You might imagine the frigid waters off Antarctica to be barren. But as this BBC video shows, there’s a shocking amount of life in McMurdo Sound. Death, it seems, has spurred the bustle of life captured on film. Nine-foot-long carnivorous worms slither through an undulating carpet of red sea stars, all moving across the sea floor toward a sudden meal: a dead seal pup.
The seal’s death will sustain the creatures for an entire summer, with the scavengers slowly picking it clean until only a skeleton remains.
Interested in finding out more about these life-after-death interactions? In “Fall Guys” (Nov-Dec 2009), Amanda Leigh Mascarelli delves into “whale falls”—when whales die and sink thousands of feet to the ocean floor, their enormous carcasses give life to mysterious worlds inhabited by an assortment of bizarre creatures.

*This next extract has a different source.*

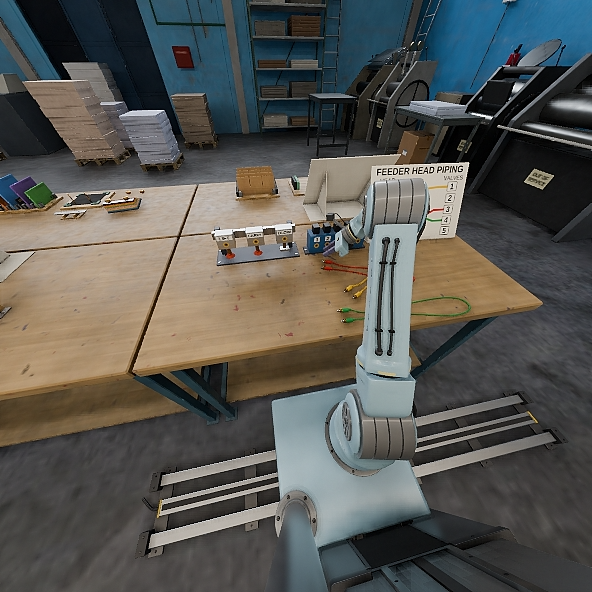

When a whale dies, the scavengers, including squat lobsters, sleeper sharks, and crabs, rip apart the flesh in a feeding frenzy that can last a decade—the “horror movie stage,” as marine biologist Adrian Glover, of London’s Natural History Museum, puts it. As bits of soft tissue rain down, bringing a pulse of nutrients, a motley entourage of opportunistic worms, mollusks, and crustaceans move in. Once the whale is stripped bare, a dense community of anaerobic bacteria dines among the decaying bones. Finally, the carcass acts as a sort of reef, providing habitat for filter feeders and worms such as Osedax, which excavate the lipid-laden bones. Fish, octopuses, and crabs move in to munch on the degraded whalebones, consuming worms and mussels along the way. |
Now that's life after death.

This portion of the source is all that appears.